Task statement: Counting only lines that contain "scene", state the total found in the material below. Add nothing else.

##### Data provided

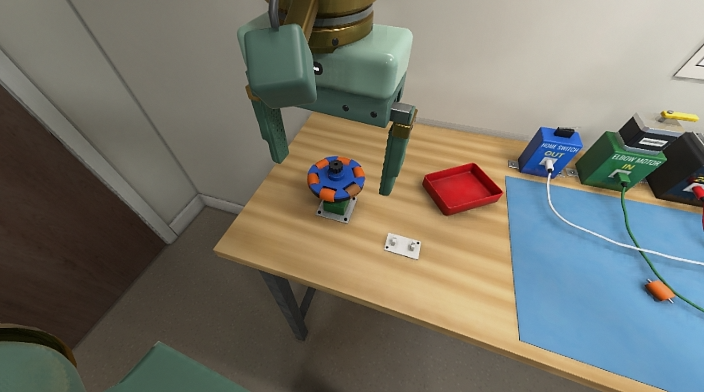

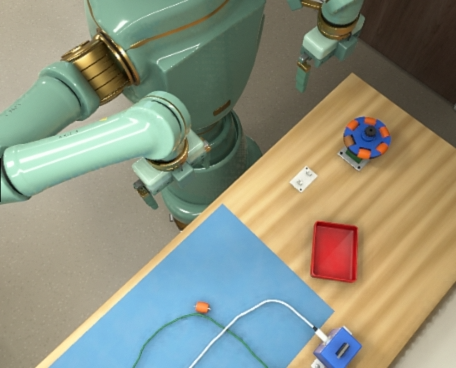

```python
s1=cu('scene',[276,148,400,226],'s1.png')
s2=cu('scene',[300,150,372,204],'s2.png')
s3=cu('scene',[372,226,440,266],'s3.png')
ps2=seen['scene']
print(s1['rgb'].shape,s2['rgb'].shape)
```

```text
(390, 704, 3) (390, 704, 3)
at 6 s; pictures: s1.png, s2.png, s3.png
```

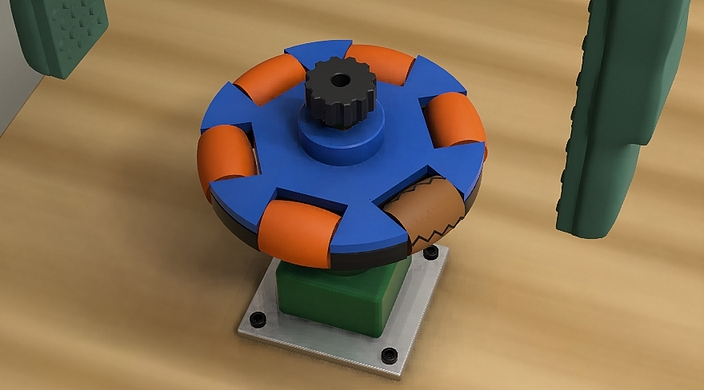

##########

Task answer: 4